And jokes
I had bullies behind me on the street, but they were too fat and slow, so they got ran over by a truck that represents fat and slow.
What time is it when you get home, can you walk walk home and walk walk home to get a car? I love you, you're the night!
I went for a walk today, and I did a good job of telling what time it was.
What name do you get if you mix the names Chris and Marisa?
Then you get the name Chrisa.
Enemy: You know, I saw you walking down the street, and at first glance, I thought you were a fat and ugly bitch.
Me: Strange... Who puts a mirror in the middle of the street?
Memes
My dad and I were playing hide and seek. I still haven’t found him. It’s been 15 years.
My friend: Yo stupid.
Me: Is that right, and what exactly have you done in your lifetime that makes you Einstein?
My friend: *rolls eyes and says whatever.*
Me: Keep on rolling them, you might find your brain in there.
What do you do when an orphan gets you mad?
A stab to the neck and a bullet to the face.
I know a little girl who once had an accident. When I asked her what her favorite song was, she responded with "🎶Head, shoulders, wheels, and frame! Wheels and frame!🎶"
How did pioneers name Canada?
They put a bunch of letters in a hat and pulled out three. The first one was "C, eh?" The second one was "N, eh?" The last letter was "D, eh?"
That's how they named "C, eh? N, eh? D, eh?"
What is blue and smells like red paint?
Blue paint.
Jack and his kids went to the lake, and his mother wants him to go swimming. You know what he says? "Back where you came from!"
Over summer, I shot up my school and left a note saying, "I could have done this anytime!"
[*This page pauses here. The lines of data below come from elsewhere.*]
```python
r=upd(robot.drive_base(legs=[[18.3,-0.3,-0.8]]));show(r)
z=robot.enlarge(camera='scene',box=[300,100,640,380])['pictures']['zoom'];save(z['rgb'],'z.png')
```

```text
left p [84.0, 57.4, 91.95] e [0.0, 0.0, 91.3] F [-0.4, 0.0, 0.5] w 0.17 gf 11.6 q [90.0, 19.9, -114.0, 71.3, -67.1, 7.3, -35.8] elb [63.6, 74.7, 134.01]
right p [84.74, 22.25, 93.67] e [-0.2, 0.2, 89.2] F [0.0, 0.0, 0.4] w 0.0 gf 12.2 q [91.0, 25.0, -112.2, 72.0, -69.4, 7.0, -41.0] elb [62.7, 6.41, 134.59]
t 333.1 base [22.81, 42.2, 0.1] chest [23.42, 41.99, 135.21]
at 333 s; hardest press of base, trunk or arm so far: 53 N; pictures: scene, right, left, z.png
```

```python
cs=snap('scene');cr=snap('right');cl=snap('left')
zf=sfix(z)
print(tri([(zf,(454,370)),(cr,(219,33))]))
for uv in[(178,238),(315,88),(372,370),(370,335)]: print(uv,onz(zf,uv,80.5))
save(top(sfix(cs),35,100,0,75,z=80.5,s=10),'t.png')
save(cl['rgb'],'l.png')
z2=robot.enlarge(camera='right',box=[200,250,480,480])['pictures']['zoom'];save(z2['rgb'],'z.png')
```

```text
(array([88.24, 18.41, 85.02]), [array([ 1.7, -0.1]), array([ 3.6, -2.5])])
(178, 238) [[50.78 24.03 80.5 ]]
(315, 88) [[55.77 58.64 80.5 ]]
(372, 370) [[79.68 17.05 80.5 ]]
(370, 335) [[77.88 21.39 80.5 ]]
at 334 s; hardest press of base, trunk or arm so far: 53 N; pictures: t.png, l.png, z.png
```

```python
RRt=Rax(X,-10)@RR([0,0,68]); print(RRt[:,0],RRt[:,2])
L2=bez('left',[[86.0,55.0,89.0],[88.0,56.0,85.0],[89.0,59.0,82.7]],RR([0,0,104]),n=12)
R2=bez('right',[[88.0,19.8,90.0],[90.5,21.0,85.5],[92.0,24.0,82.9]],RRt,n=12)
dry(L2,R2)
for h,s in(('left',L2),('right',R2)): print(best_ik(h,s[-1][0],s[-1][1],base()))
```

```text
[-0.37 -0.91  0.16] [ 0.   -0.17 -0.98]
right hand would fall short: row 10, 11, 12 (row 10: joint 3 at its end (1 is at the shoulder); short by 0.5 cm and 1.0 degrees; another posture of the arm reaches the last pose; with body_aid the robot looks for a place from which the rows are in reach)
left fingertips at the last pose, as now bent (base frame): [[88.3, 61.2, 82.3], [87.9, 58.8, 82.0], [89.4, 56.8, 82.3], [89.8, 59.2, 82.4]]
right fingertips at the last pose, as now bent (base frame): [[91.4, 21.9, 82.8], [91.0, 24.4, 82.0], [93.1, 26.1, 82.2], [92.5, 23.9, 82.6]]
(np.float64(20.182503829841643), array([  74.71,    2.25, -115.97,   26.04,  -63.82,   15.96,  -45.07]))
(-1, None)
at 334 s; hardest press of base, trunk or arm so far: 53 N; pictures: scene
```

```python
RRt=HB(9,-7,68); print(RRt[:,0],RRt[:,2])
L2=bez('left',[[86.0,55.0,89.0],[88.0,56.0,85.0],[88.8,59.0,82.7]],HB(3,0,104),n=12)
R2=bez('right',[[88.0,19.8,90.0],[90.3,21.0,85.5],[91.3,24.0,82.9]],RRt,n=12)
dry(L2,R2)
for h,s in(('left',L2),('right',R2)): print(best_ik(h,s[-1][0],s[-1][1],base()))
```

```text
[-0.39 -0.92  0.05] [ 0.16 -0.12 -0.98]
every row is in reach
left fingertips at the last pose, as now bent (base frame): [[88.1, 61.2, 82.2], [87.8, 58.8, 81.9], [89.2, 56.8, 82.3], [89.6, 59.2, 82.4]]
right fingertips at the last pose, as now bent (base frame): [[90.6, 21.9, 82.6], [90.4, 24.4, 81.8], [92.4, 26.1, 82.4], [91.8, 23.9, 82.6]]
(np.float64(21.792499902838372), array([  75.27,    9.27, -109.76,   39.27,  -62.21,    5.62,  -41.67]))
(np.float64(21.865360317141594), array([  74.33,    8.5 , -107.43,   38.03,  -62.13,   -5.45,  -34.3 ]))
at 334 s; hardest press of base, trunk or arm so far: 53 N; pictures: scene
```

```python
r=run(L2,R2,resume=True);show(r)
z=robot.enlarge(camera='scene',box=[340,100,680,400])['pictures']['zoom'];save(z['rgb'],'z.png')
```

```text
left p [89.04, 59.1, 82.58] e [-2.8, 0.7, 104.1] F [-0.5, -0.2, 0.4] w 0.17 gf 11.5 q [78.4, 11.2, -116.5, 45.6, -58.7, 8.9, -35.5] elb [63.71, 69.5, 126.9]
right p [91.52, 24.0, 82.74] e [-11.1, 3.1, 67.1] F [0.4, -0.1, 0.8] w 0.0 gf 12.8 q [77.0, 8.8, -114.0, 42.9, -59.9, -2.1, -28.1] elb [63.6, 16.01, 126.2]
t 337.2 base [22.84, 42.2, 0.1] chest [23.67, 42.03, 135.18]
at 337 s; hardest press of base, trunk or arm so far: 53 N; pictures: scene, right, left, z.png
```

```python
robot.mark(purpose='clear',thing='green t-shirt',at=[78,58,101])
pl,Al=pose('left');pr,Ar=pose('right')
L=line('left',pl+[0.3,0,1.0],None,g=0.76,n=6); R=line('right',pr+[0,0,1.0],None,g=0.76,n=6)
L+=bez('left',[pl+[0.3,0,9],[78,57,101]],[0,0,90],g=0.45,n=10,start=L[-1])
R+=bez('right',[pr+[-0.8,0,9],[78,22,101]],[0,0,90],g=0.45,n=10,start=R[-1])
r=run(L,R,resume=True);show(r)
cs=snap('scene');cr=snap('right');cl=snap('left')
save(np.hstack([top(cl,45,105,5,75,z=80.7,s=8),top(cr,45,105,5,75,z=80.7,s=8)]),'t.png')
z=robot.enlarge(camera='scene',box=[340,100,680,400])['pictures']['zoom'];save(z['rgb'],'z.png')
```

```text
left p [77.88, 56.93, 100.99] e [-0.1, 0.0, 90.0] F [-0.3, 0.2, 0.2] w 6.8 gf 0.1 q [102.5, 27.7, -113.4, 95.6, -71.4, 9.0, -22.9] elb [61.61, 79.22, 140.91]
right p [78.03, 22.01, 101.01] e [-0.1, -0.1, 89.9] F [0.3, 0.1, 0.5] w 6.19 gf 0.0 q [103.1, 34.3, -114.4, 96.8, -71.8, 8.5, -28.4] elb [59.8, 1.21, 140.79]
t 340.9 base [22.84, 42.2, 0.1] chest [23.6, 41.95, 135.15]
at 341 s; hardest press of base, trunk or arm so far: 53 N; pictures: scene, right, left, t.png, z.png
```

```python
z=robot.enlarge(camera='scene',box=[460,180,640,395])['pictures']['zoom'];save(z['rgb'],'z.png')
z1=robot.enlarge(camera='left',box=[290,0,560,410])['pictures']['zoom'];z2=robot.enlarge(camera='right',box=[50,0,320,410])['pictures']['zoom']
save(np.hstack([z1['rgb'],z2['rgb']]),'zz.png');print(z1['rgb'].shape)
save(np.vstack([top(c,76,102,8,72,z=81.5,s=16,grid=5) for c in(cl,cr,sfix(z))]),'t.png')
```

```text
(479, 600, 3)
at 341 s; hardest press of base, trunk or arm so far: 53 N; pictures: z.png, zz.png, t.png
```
What is 6 inches tall when bricked up and is loved by women?
A strong man’s biceps.
Hey, I’m George, and this is how to figure out if someone is a psychopath.
Go into someone’s search history, and find “Cuphead ship fanfic”.
Hey George, why do you have Russia x America countryhumans?
What's the different when a little boy drops in Japan then and now?
When a little boy falls today he gets back up. But then everyone fell and never came back up.
What do my cock and money have in common?
Your mom.
Q. What's the difference between an abortion clinic and Uber Eats?
Abortion clinics don't do deliveries.
Q: What do a prostitute and a vacuum have in common?
A: If they stop sucking, you can smack them until they start again.
I took my pony to the vet because I thought he was making a funny noise when he neighed. The vet said everything was okay and he was just a little horse.